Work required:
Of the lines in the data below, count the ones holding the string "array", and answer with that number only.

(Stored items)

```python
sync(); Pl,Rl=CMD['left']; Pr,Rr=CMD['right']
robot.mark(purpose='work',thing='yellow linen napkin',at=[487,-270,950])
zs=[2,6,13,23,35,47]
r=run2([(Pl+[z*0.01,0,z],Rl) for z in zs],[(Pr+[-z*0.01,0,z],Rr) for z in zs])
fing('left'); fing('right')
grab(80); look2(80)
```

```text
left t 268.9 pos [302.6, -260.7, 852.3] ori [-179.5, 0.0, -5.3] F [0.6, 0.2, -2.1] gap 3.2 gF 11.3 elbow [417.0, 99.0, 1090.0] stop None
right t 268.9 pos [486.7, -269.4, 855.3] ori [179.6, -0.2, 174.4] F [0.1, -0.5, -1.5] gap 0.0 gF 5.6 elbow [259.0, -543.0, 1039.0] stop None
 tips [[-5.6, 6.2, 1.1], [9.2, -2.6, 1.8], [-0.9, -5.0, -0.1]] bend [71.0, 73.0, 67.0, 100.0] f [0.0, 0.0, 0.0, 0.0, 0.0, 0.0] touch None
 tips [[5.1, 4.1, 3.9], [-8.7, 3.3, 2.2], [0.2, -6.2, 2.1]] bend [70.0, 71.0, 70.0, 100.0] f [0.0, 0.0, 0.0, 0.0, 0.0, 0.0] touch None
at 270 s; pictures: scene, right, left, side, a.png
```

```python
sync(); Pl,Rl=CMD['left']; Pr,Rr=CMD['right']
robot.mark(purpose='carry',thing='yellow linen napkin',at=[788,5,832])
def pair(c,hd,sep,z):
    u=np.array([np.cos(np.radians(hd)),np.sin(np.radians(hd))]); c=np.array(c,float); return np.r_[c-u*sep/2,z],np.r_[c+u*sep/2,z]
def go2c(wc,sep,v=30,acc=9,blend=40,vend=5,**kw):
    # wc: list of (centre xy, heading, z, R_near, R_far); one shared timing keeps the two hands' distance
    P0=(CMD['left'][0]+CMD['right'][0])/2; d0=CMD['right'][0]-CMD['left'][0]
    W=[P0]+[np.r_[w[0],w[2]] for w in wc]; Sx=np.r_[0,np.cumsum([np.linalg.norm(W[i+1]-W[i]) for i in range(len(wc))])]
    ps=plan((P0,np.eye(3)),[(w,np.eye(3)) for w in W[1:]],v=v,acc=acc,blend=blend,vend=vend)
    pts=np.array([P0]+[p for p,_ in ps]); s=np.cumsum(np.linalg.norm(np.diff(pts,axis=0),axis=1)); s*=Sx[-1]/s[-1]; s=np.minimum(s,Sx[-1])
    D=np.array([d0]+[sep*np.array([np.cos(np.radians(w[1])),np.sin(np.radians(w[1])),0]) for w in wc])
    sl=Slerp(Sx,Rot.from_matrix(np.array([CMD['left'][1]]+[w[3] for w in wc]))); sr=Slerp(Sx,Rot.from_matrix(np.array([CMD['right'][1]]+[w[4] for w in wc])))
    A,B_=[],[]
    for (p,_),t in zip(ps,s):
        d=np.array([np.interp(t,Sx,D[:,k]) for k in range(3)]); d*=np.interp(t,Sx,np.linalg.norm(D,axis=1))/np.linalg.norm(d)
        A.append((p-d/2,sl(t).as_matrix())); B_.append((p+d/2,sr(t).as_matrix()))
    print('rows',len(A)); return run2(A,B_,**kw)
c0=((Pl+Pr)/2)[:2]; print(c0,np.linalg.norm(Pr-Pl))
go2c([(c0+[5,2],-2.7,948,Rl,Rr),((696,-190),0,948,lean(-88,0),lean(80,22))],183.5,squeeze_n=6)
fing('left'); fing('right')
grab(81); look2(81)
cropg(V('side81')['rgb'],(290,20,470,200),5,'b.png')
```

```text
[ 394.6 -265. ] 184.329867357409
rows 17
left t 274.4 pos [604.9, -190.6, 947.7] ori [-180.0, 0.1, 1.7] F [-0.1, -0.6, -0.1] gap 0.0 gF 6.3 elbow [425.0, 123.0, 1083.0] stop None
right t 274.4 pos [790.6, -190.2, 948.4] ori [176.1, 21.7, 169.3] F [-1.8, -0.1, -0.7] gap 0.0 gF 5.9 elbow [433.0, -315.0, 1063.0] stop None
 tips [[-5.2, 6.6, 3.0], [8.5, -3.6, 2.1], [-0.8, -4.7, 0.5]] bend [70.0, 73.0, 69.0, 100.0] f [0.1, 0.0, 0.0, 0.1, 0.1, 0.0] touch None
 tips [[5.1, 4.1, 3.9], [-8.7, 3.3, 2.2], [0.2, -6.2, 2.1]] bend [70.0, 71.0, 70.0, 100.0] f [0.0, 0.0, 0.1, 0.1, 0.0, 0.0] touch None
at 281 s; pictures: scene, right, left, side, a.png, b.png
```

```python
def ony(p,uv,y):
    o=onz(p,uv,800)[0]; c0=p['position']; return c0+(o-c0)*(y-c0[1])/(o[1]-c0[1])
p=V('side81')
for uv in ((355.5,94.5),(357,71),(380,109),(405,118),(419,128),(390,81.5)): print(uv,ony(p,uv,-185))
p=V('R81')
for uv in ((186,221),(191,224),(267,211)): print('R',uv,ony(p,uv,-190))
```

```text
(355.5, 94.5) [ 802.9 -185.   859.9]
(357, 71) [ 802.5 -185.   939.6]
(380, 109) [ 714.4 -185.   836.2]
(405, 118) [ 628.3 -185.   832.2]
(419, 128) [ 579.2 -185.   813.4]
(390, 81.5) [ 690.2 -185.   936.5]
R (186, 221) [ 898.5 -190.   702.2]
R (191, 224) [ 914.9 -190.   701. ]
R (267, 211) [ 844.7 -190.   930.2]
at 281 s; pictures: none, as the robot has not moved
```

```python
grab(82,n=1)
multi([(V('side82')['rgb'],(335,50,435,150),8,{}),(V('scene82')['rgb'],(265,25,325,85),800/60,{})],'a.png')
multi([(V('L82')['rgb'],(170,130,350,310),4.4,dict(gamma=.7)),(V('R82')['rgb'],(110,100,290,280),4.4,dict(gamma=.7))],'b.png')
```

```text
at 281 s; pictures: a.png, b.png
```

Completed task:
5